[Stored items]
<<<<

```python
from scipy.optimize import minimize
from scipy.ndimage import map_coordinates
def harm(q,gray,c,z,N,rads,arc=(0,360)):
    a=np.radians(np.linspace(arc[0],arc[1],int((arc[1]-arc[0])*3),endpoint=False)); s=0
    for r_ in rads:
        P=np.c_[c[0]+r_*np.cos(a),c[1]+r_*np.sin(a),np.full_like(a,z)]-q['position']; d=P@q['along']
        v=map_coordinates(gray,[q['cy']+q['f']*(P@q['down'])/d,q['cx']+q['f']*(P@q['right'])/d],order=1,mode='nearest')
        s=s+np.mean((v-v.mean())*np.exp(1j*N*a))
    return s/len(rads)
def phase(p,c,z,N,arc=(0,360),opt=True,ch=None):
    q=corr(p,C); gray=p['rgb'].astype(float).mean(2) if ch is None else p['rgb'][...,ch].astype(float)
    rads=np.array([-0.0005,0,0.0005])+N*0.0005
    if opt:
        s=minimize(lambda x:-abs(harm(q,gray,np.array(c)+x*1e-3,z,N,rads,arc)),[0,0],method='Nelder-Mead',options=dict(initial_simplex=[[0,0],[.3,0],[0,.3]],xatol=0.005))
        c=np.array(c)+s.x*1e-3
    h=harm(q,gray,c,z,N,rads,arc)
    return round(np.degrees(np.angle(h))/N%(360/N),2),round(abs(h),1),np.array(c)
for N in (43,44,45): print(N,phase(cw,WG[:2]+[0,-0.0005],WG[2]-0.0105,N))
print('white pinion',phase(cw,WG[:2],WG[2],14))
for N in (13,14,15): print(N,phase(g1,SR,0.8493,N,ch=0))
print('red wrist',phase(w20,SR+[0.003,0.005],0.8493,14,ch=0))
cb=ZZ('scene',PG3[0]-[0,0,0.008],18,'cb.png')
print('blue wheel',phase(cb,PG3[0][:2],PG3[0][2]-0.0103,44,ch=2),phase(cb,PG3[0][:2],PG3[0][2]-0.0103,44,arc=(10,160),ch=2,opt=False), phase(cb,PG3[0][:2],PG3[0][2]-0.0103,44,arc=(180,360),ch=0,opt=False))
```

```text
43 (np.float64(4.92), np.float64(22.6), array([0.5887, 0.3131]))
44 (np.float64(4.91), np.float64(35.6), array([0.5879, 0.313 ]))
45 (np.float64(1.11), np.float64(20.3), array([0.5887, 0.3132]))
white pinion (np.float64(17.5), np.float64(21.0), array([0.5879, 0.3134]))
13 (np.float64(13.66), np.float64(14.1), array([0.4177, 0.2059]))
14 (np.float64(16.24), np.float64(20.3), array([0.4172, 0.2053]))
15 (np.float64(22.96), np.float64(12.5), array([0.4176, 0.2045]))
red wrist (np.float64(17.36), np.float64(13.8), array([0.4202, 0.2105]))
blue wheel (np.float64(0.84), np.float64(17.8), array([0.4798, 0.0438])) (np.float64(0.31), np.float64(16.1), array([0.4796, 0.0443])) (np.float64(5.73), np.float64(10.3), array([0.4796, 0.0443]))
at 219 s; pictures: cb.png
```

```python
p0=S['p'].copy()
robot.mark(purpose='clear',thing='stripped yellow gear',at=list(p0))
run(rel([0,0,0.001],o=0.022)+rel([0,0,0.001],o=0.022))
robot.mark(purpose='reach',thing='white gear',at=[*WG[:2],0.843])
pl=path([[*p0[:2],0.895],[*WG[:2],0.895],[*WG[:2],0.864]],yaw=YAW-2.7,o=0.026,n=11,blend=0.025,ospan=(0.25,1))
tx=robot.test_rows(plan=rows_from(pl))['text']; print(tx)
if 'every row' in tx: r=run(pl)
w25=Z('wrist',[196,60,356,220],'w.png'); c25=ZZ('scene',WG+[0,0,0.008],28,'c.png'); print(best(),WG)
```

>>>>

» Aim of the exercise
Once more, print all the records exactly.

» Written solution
```python
from scipy.optimize import minimize
from scipy.ndimage import map_coordinates
def harm(q,gray,c,z,N,rads,arc=(0,360)):
    a=np.radians(np.linspace(arc[0],arc[1],int((arc[1]-arc[0])*3),endpoint=False)); s=0
    for r_ in rads:
        P=np.c_[c[0]+r_*np.cos(a),c[1]+r_*np.sin(a),np.full_like(a,z)]-q['position']; d=P@q['along']
        v=map_coordinates(gray,[q['cy']+q['f']*(P@q['down'])/d,q['cx']+q['f']*(P@q['right'])/d],order=1,mode='nearest')
        s=s+np.mean((v-v.mean())*np.exp(1j*N*a))
    return s/len(rads)
def phase(p,c,z,N,arc=(0,360),opt=True,ch=None):
    q=corr(p,C); gray=p['rgb'].astype(float).mean(2) if ch is None else p['rgb'][...,ch].astype(float)
    rads=np.array([-0.0005,0,0.0005])+N*0.0005
    if opt:
        s=minimize(lambda x:-abs(harm(q,gray,np.array(c)+x*1e-3,z,N,rads,arc)),[0,0],method='Nelder-Mead',options=dict(initial_simplex=[[0,0],[.3,0],[0,.3]],xatol=0.005))
        c=np.array(c)+s.x*1e-3
    h=harm(q,gray,c,z,N,rads,arc)
    return round(np.degrees(np.angle(h))/N%(360/N),2),round(abs(h),1),np.array(c)
for N in (43,44,45): print(N,phase(cw,WG[:2]+[0,-0.0005],WG[2]-0.0105,N))
print('white pinion',phase(cw,WG[:2],WG[2],14))
for N in (13,14,15): print(N,phase(g1,SR,0.8493,N,ch=0))
print('red wrist',phase(w20,SR+[0.003,0.005],0.8493,14,ch=0))
cb=ZZ('scene',PG3[0]-[0,0,0.008],18,'cb.png')
print('blue wheel',phase(cb,PG3[0][:2],PG3[0][2]-0.0103,44,ch=2),phase(cb,PG3[0][:2],PG3[0][2]-0.0103,44,arc=(10,160),ch=2,opt=False), phase(cb,PG3[0][:2],PG3[0][2]-0.0103,44,arc=(180,360),ch=0,opt=False))
```

```text
43 (np.float64(4.92), np.float64(22.6), array([0.5887, 0.3131]))
44 (np.float64(4.91), np.float64(35.6), array([0.5879, 0.313 ]))
45 (np.float64(1.11), np.float64(20.3), array([0.5887, 0.3132]))
white pinion (np.float64(17.5), np.float64(21.0), array([0.5879, 0.3134]))
13 (np.float64(13.66), np.float64(14.1), array([0.4177, 0.2059]))
14 (np.float64(16.24), np.float64(20.3), array([0.4172, 0.2053]))
15 (np.float64(22.96), np.float64(12.5), array([0.4176, 0.2045]))
red wrist (np.float64(17.36), np.float64(13.8), array([0.4202, 0.2105]))
blue wheel (np.float64(0.84), np.float64(17.8), array([0.4798, 0.0438])) (np.float64(0.31), np.float64(16.1), array([0.4796, 0.0443])) (np.float64(5.73), np.float64(10.3), array([0.4796, 0.0443]))
at 219 s; pictures: cb.png
```

```python
p0=S['p'].copy()
robot.mark(purpose='clear',thing='stripped yellow gear',at=list(p0))
run(rel([0,0,0.001],o=0.022)+rel([0,0,0.001],o=0.022))
robot.mark(purpose='reach',thing='white gear',at=[*WG[:2],0.843])
pl=path([[*p0[:2],0.895],[*WG[:2],0.895],[*WG[:2],0.864]],yaw=YAW-2.7,o=0.026,n=11,blend=0.025,ospan=(0.25,1))
tx=robot.test_rows(plan=rows_from(pl))['text']; print(tx)
if 'every row' in tx: r=run(pl)
w25=Z('wrist',[196,60,356,220],'w.png'); c25=ZZ('scene',WG+[0,0,0.008],28,'c.png'); print(best(),WG)
```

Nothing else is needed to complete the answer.